In the event that the Separation Transaction is not consummated substantially concurrently with, or prior to, the issue date of the proposed offering, the Issuers will deposit (or cause to be deposited) the gross proceeds of the proposed offering into an escrow account for the benefit of the holders of the Notes, to be released to the Issuers upon consummation of the Separation Transaction.  Following the release of the proceeds from escrow, the Notes will be fully and unconditionally guaranteed by each of DIRECTV Financing, LLC’s existing and future indirect and direct domestic subsidiaries (subject to certain exceptions) that incurs or that guarantees any obligations under the new credit facility.  Following the release of the proceeds from escrow, The Notes and related guarantees will be secured on a pari passu basis with the new credit facility on a first-priority basis by security interests in substantially all of the tangible and intangible assets of the Issuers and the guarantors that secure the new credit facility (subject to certain permitted liens and certain exceptions).

The Notes will be sold in a private placement only to persons reasonably believed to be qualified institutional buyers in accordance with Rule 144A under the Securities Act of 1933, as amended (the “Securities Act”), and outside the United States to non-U.S. persons in accordance with Regulation S under the Securities Act.

The Notes have not been and will not be registered under the Securities Act or the securities laws of any other jurisdiction and may not be offered or sold in the United States or to, or for the benefit of, U.S. persons absent registration under, or an applicable exemption from, the registration requirements of the Securities Act.

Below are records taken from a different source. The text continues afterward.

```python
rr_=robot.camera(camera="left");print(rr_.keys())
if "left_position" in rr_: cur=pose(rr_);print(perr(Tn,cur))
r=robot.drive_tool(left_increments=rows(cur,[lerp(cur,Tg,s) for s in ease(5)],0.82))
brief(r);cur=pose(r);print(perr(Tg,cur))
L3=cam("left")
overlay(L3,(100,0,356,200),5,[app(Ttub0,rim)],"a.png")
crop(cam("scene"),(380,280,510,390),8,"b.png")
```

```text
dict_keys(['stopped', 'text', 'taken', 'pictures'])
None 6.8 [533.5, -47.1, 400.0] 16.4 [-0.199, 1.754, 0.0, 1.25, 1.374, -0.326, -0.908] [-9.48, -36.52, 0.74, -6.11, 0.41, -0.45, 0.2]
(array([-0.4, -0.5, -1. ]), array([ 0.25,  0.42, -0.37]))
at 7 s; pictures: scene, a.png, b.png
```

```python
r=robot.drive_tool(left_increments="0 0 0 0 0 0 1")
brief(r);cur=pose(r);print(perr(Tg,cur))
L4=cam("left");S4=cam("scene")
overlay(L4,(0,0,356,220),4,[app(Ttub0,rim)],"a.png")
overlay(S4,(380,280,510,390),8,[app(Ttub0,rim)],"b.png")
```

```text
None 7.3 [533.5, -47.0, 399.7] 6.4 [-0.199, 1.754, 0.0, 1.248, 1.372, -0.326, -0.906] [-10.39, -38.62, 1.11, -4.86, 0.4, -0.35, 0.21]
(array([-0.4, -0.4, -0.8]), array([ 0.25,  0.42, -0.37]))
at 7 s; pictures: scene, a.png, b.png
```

This press release does not constitute an offer to sell or a solicitation of an offer to buy the Notes or any other security and shall not constitute an offer, solicitation or sale in any state or jurisdiction in which, or to any persons to whom, such an offer, solicitation or sale would be unlawful. Any offers of the Notes will be made only by means of a private offering memorandum.